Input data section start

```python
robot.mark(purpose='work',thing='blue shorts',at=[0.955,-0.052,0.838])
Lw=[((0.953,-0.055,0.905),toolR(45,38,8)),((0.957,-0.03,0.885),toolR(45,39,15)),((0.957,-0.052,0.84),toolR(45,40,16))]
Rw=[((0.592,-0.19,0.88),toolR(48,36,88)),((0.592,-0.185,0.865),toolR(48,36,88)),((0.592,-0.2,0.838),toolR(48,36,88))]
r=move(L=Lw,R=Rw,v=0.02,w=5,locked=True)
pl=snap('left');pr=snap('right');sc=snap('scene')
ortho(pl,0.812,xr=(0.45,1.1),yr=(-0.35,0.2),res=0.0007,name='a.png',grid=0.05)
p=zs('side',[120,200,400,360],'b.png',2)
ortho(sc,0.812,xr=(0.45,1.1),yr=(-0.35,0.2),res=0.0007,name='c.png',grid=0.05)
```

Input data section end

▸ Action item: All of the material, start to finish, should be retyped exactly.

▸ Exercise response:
```python
robot.mark(purpose='work',thing='blue shorts',at=[0.955,-0.052,0.838])
Lw=[((0.953,-0.055,0.905),toolR(45,38,8)),((0.957,-0.03,0.885),toolR(45,39,15)),((0.957,-0.052,0.84),toolR(45,40,16))]
Rw=[((0.592,-0.19,0.88),toolR(48,36,88)),((0.592,-0.185,0.865),toolR(48,36,88)),((0.592,-0.2,0.838),toolR(48,36,88))]
r=move(L=Lw,R=Rw,v=0.02,w=5,locked=True)
pl=snap('left');pr=snap('right');sc=snap('scene')
ortho(pl,0.812,xr=(0.45,1.1),yr=(-0.35,0.2),res=0.0007,name='a.png',grid=0.05)
p=zs('side',[120,200,400,360],'b.png',2)
ortho(sc,0.812,xr=(0.45,1.1),yr=(-0.35,0.2),res=0.0007,name='c.png',grid=0.05)
```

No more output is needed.